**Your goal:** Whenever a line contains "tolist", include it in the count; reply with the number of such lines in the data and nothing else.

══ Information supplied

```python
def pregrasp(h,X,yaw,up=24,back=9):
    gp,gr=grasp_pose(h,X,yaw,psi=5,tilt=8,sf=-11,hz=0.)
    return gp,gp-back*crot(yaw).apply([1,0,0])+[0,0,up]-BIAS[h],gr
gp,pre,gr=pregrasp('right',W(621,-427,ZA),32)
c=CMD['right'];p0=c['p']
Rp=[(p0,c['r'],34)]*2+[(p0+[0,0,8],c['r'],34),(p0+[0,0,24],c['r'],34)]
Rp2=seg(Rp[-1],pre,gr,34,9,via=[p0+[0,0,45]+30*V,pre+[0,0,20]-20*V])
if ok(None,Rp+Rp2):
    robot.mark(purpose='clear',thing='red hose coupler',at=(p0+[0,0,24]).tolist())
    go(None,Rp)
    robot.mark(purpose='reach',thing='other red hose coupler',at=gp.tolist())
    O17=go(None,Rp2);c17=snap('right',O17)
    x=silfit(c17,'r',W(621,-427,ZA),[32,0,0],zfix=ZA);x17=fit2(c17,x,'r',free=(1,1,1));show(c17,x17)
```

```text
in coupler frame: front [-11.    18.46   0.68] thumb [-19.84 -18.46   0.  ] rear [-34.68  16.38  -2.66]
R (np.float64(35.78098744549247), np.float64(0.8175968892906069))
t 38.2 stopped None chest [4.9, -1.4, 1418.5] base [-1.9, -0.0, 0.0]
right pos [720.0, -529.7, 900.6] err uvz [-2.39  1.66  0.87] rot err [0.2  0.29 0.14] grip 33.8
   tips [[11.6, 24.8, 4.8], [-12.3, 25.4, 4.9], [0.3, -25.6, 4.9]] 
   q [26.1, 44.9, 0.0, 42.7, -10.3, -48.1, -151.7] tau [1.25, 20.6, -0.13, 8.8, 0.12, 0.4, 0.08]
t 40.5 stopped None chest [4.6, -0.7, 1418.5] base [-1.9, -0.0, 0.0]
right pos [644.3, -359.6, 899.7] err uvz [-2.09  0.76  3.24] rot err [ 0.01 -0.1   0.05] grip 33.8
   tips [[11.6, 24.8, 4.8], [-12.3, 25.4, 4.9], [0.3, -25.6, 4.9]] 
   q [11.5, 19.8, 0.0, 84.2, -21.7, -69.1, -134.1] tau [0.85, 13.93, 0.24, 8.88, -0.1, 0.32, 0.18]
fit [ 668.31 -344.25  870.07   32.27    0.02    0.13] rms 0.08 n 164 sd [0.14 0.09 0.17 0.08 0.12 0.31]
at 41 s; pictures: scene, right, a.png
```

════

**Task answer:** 2